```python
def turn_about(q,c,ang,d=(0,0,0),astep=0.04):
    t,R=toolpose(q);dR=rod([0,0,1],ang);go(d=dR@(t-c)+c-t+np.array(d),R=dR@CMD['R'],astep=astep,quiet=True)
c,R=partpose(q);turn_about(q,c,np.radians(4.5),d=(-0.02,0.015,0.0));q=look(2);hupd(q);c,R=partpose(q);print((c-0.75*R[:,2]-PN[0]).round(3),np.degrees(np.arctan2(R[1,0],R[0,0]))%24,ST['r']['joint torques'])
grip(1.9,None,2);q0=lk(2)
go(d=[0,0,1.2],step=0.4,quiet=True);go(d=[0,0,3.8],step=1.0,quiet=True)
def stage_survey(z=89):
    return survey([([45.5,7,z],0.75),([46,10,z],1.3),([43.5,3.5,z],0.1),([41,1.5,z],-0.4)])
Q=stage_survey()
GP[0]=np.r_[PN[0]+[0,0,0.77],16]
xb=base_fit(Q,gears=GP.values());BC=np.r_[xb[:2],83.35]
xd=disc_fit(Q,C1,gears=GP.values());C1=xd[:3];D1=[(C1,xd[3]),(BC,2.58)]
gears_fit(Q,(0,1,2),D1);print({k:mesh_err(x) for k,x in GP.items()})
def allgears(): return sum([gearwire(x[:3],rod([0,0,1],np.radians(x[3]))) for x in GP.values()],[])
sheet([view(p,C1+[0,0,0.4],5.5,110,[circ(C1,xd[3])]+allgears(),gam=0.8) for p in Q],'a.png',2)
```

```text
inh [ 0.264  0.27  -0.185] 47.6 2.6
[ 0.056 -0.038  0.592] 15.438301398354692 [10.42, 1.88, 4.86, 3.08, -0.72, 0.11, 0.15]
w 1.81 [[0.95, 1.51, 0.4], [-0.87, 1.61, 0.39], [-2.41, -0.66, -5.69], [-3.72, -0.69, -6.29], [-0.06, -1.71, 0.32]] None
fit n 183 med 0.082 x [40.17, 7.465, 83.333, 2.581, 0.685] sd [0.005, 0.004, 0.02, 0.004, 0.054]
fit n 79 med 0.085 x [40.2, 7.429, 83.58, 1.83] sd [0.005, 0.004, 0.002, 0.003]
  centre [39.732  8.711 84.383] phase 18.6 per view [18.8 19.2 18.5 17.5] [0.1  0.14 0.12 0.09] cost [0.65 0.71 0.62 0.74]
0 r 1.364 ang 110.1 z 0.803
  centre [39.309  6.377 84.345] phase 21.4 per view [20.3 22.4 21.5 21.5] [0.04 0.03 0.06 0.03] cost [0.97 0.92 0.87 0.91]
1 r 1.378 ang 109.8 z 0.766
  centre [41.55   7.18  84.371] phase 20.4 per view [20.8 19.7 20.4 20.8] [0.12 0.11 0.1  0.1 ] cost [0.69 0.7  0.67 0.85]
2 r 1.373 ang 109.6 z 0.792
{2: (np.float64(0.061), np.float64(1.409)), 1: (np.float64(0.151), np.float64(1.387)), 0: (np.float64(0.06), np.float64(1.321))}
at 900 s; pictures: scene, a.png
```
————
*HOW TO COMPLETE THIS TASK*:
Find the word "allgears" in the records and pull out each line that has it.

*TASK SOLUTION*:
def allgears(): return sum([gearwire(x[:3],rod([0,0,1],np.radians(x[3]))) for x in GP.values()],[])
sheet([view(p,C1+[0,0,0.4],5.5,110,[circ(C1,xd[3])]+allgears(),gam=0.8) for p in Q],'a.png',2)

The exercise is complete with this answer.